Insurance Overpaid Report

The Insurance Overpaid Report finds situations where the insurance payment, plus any write-off, exceeds the procedure fee.

In Standard Reports, in the Monthly section, click Insurance Overpaid.

The purpose of this report is to identify situations where it may be necessary to adjust procedure fees to account for what insurance companies are paying. To resolve overpayments on procedures one-by-one, use the Procedures Overpaid Report instead.

To control user access to this report, see Report Setup: Security Permissions.

Filters

Calendar: Select the date range to run the report. Select the start date in the left calendar and the end date on the right calendar. Filters by procedure date.

Clinics: Select clinics to include in the report. Ctrl + click to select multiple clinics or check All (includes hidden) to include all clinics, including those marked hidden.

Filter Options:

Report Preview

Click OK to generate a print preview the report. Below is an example of the report and explanation of the report columns. For a description of toolbar buttons, Complex Report System.

Troubleshooting

To handle the items on this list, find the original EOBs and verify.

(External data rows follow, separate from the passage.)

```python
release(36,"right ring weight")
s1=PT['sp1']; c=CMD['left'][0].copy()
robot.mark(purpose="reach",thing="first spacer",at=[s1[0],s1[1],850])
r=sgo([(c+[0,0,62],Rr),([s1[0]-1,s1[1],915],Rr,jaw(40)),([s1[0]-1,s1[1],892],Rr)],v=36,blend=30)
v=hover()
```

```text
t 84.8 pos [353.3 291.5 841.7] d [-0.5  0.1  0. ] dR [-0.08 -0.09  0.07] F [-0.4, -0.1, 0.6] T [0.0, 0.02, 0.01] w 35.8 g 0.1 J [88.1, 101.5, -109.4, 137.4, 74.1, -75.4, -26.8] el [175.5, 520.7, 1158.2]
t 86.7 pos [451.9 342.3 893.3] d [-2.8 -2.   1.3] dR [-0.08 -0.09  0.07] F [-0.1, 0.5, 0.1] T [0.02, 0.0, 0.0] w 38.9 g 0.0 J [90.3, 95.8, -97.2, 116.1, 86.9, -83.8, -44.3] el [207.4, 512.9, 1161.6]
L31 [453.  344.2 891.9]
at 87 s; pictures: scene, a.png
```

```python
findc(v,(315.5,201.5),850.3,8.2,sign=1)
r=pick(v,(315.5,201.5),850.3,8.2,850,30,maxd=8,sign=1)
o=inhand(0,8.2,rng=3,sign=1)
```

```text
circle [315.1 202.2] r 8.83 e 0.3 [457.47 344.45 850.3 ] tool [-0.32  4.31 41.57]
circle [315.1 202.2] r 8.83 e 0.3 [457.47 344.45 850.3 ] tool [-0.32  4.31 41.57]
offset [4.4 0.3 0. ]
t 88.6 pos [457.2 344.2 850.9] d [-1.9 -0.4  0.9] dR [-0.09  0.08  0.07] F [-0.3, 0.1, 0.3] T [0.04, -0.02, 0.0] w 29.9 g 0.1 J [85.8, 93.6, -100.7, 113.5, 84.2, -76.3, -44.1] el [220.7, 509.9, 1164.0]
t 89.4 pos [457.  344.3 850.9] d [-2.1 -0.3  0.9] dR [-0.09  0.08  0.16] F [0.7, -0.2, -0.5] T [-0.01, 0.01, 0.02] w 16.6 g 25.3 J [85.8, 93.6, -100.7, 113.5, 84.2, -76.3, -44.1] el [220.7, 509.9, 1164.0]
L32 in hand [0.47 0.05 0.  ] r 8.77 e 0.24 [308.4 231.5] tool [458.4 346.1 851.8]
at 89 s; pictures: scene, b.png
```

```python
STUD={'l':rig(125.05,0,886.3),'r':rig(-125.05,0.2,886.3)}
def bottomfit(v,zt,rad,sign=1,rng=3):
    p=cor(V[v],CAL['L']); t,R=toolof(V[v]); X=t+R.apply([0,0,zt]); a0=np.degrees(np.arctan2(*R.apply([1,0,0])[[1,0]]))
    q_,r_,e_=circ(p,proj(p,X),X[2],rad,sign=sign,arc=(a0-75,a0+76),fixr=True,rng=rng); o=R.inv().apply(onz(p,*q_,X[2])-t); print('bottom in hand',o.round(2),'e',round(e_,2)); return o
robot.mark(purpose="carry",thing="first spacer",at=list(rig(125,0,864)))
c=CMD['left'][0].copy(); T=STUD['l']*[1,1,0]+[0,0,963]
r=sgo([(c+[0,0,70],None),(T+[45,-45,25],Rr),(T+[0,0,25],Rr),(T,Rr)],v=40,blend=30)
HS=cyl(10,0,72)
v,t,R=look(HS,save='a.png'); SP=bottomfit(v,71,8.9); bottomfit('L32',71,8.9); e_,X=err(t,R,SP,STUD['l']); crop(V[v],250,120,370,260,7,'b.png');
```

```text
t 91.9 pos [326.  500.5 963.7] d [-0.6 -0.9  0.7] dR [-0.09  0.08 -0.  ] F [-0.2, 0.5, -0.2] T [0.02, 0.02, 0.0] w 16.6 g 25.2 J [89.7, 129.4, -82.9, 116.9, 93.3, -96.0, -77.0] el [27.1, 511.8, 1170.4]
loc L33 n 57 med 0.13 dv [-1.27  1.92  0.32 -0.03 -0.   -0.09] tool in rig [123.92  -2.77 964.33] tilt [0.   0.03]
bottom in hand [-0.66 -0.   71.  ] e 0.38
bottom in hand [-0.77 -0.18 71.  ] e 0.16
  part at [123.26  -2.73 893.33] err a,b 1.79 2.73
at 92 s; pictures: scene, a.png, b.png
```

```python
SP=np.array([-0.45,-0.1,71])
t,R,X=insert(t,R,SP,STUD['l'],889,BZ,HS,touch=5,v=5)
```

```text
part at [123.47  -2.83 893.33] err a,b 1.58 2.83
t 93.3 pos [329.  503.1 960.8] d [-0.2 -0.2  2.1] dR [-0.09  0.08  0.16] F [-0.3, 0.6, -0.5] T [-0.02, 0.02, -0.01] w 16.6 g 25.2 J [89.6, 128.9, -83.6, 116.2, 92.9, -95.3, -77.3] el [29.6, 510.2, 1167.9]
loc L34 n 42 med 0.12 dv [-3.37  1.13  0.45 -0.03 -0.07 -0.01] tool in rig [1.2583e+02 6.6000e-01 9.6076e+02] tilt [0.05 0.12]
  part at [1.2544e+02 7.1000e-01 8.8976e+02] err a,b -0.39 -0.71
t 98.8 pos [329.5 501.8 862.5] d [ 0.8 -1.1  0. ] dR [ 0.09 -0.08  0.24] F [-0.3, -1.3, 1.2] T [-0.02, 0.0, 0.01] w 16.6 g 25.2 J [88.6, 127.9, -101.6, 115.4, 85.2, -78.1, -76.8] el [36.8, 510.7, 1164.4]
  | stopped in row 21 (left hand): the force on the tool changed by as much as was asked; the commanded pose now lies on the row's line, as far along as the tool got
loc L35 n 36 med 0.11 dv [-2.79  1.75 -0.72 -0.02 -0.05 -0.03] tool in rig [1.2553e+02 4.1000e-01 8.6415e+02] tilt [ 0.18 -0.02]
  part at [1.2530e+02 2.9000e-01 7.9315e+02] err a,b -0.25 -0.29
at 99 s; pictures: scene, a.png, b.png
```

Fixing Old Payment Amounts: It is unlikely that an entry error of the payment amount would have been the cause, because the daily deposit slip would not have balanced and the bank would have rejected the deposit. It is difficult to fix this kind of entry error. It will involve deleting the old deposit slip and the old insurance payment (not the claim procedure or the claim). Then, after fixing the payment amount, the insurance check and deposit would be recreated.

Fixing Old Write-offs: Add supplemental payments for the necessary procedures and correct the write-offs by adding negative write-off amounts.

Sending a Refund: If insurance truly did overpay, they must be notified so that a refund can be arranged. Open the claim, highlight the involved procedures, and click the Supplemental button at the upper right. Enter negative payment amounts. Create an insurance payment with a negative amount. This properly fixes the patient account and makes the patient responsible for the previous overpayment. If the overpayment was discovered after an unreasonable amount of time, the office has the option of entering a patient adjustment to not make the patient responsible.